You have come across one of the drawbacks of Linux that they don’t tell you about. USB wireless network support (and wireless in general) is pretty piss poor on Linux. Some devices will work out of the box and some never will. If it’s a particularly old and uncommon wireless adapter, you’re pretty much SOL. You may be able to find a driver that’s been adapted by someone, but unless you’re a Linux geek, you have about a snowball’s chance in hell of getting it installed (which sometimes requires recompiling the kernel).
This site covers all the wireless adapters currently supported on Linux. Notice that the devices listed refer to the chipset rather than the brand of adapter. You’d have to search the make and model of your wireless device to find the chipset it uses, then find out if that chipset driver is already installed on your boot drive. If it is, then you may have to manually enable Linux’s network access on that device.
I would strongly suggest trying out the live boot Xubuntu distro – if the wireless device isn’t supported, only then would I suggest you attempt to go down the above route.
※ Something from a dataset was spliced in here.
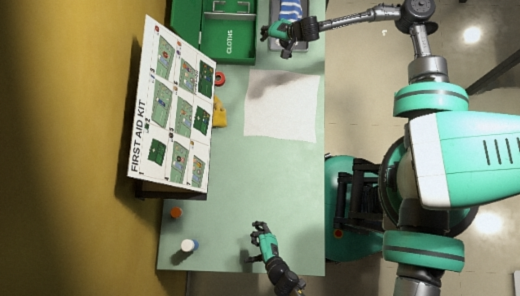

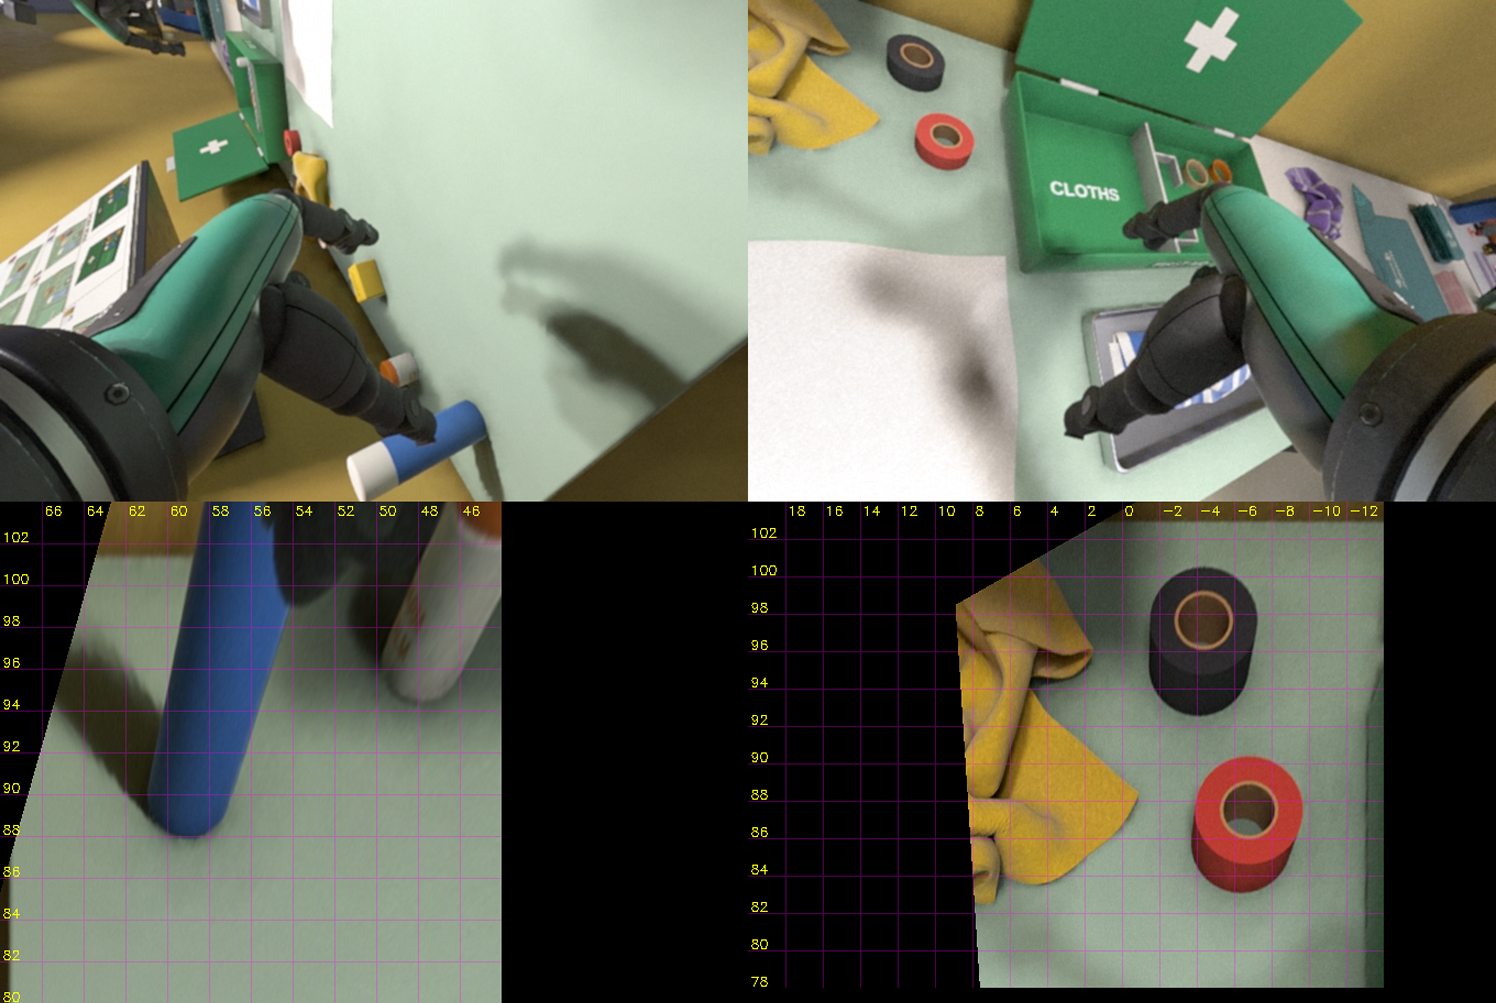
Found the Window driver-faker thing in the menu, but the driver I found for my wireless adapter it does not like. I am about two seconds away from giving up and telling all my friends and family not to believe the Linux-is-for-normal-people hype.
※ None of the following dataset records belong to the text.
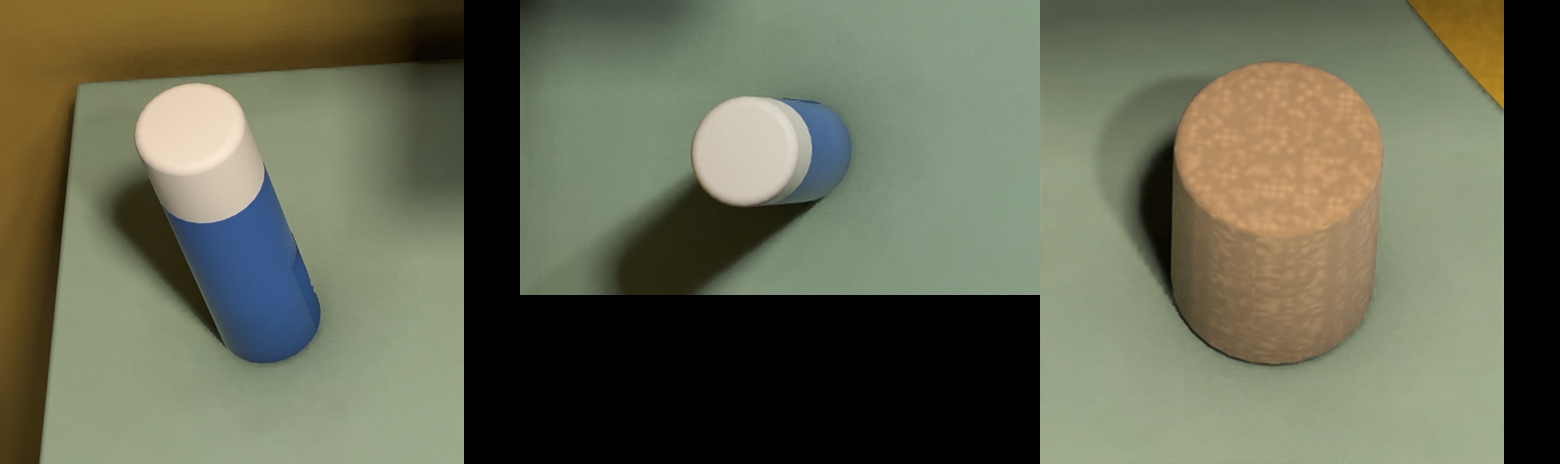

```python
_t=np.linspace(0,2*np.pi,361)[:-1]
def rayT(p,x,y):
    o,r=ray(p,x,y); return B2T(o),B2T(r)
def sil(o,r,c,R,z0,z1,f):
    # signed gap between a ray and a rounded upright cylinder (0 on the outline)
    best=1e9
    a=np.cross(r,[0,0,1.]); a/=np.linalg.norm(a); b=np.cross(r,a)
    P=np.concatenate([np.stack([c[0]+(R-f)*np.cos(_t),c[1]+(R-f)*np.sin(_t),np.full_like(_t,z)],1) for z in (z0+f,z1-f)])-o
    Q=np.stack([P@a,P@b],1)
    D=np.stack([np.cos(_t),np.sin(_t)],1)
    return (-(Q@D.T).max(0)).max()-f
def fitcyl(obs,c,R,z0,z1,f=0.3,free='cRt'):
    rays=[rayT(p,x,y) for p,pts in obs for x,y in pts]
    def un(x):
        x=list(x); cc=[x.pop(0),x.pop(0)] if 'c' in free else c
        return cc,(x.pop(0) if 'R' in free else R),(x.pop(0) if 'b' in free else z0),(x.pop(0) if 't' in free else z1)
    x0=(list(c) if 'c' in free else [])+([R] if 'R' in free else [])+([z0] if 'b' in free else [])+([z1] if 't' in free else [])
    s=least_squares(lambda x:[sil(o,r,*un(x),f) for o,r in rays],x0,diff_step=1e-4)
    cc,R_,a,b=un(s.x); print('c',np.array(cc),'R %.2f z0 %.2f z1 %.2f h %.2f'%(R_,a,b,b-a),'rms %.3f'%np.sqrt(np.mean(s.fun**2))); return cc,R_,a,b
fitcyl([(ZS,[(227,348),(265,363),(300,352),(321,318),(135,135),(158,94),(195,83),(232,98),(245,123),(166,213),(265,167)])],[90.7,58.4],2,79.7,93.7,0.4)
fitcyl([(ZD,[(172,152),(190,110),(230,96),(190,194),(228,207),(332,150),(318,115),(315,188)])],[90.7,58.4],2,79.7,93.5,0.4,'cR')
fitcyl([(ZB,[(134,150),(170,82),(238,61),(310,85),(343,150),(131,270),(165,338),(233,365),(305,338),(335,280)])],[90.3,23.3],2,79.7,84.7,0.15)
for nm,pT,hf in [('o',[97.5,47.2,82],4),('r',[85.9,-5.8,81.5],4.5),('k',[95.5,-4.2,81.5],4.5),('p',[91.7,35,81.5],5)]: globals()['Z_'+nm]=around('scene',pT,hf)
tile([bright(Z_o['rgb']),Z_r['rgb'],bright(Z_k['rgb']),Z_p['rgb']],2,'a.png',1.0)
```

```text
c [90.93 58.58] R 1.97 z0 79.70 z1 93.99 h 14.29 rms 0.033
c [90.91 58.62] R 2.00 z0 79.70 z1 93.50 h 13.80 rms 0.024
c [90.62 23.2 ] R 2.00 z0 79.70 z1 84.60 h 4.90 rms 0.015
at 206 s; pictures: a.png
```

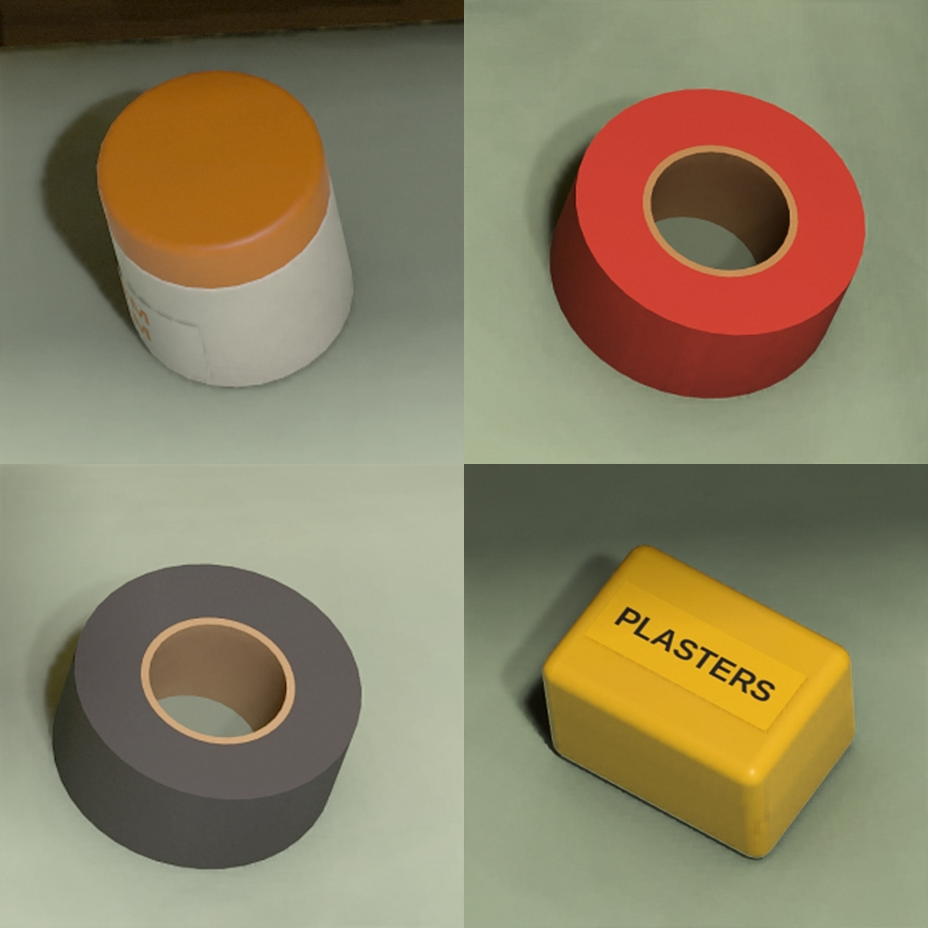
ETA - downloading Xubuntu as we speak. But how does one pronounce it? X-ubuntu?
ETAA - and now I don’t know what I already have - there’s no file that says “Other Linux Distro” - I guess just the Windows one?
… aaaand Xubuntu is giving me the Xubuntu logo, which I assume means the same cryptic thing as the Ubuntu one does. Which is “Fuck this shit, I am going home”.
Dear techies: Fuck you. Fuck you long, and fuck you hard. I don’t care if you have your own pet operating systems, okay? Have a great time with that. But when you go around evangelizing and telling everybody that your grandma and your mailman and your toy poodle should use Linux because it’s not like it used to be and it’s totally accessible? That is a bald-faced lie and you should be ashamed of yourselves. I wanted a little project. I didn’t want to waste ten hours of my life on something that still doesn’t work, on something that I would never have tried if I hadn’t been convinced that, hey, it’s totally easy these days! This is bullshit and you will never, never, ten years from now when maybe it really is accessible to the masses, get me to try your brand of Flavor-Ade again.
Well, it hardly matters - Mint is no faster than the computer was before, and Xubuntu gives me the same problem as its big brother. So the one I can install I can’t seem to get the wireless to work on and totally don’t understand the page on how to do it, and I don’t care because there’s no improvement to my previous system, and the one that might go faster is a bunch of bullshit that hates me.